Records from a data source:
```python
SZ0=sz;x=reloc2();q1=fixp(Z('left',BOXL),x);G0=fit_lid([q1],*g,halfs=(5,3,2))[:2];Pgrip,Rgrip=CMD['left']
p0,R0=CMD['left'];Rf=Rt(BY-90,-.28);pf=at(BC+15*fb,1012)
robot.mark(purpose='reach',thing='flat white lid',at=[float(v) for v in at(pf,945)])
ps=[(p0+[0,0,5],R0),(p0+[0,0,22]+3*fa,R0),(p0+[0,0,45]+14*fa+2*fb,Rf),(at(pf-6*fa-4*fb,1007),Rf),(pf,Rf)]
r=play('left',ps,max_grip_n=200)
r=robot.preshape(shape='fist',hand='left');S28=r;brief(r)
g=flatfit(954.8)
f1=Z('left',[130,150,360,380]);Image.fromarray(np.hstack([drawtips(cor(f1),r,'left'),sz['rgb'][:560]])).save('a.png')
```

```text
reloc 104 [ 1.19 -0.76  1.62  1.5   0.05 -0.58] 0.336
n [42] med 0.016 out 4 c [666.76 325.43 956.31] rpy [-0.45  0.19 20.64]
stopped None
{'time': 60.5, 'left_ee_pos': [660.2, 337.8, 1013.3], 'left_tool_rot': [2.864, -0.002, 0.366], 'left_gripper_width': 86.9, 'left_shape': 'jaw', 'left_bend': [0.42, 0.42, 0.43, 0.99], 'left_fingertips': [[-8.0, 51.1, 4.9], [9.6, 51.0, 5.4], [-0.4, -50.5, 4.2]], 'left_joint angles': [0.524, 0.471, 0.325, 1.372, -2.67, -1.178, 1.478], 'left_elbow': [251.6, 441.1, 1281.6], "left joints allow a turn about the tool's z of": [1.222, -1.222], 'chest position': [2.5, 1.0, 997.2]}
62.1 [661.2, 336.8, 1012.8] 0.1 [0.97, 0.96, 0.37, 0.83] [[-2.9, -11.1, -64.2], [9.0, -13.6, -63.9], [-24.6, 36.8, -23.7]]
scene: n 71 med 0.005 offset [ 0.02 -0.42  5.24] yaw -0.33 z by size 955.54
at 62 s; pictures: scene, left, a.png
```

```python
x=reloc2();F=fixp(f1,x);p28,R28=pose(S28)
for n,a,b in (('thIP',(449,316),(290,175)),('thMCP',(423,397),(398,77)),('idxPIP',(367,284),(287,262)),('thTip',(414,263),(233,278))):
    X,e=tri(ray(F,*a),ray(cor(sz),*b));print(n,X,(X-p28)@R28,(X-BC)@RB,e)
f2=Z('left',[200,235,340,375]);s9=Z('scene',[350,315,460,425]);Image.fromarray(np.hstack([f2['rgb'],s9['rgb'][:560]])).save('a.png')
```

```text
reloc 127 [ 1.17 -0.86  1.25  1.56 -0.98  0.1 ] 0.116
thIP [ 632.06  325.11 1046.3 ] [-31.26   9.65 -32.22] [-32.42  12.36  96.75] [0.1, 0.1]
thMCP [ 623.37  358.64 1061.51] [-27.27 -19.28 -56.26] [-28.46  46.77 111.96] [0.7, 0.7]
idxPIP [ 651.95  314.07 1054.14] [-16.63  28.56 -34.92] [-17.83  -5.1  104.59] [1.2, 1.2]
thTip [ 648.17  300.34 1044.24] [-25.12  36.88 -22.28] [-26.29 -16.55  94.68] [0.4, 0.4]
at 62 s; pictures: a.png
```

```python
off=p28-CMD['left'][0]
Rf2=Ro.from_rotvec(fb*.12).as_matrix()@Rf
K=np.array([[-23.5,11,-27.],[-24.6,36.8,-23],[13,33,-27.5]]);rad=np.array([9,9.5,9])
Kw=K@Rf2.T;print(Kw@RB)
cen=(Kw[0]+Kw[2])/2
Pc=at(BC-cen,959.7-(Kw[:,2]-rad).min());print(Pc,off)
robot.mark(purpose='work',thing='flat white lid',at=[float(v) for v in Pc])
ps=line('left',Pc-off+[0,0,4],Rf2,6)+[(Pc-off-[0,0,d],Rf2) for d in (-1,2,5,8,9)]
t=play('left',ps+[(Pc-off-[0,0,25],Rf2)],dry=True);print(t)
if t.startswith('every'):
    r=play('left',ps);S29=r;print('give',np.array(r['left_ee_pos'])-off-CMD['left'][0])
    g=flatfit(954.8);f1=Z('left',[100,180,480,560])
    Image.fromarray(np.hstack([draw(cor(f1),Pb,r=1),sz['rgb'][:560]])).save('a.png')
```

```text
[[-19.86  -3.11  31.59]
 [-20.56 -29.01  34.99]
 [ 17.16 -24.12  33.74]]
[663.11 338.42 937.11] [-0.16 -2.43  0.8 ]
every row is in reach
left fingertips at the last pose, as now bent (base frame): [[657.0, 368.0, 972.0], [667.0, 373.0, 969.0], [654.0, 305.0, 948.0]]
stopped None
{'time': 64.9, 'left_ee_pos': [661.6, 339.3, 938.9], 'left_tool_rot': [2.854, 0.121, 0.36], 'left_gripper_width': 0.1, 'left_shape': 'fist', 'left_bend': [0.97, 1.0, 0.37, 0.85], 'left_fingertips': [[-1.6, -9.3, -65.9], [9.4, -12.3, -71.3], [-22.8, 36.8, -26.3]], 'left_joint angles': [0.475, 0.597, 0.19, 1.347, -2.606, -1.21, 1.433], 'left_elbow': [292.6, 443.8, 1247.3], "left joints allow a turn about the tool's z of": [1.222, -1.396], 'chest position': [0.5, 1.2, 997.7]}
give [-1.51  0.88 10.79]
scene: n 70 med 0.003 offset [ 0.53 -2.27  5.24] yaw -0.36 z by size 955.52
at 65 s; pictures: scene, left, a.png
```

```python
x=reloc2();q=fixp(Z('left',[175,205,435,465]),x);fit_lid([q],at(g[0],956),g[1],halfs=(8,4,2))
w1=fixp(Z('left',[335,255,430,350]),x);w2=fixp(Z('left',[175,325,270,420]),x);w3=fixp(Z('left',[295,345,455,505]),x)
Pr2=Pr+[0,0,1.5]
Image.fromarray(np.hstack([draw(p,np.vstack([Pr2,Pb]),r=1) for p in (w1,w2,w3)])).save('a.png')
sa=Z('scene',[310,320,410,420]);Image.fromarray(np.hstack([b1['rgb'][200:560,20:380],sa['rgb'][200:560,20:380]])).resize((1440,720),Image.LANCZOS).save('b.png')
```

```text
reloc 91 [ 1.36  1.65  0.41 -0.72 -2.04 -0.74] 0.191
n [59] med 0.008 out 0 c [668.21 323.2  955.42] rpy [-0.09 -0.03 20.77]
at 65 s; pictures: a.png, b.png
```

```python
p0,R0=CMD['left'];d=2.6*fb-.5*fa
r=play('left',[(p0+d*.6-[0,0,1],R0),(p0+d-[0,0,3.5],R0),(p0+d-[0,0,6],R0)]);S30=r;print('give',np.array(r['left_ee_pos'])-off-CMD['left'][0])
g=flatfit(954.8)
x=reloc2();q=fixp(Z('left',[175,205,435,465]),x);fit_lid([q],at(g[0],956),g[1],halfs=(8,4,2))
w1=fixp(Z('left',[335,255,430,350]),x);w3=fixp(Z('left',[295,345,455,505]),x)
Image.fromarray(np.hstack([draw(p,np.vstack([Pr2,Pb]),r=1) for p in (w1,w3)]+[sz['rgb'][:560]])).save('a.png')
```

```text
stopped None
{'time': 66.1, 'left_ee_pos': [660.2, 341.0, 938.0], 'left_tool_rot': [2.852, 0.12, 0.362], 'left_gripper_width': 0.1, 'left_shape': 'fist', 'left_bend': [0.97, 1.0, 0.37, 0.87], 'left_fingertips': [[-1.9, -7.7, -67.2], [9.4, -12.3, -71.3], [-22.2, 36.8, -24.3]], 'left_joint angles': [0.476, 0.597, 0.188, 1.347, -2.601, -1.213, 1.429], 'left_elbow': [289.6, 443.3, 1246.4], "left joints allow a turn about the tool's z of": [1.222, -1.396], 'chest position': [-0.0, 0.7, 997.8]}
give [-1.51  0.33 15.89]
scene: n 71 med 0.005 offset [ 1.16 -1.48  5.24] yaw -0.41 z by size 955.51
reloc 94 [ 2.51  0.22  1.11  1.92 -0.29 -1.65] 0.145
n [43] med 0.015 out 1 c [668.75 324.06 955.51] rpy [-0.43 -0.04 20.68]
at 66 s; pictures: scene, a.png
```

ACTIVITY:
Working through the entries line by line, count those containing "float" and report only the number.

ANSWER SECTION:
2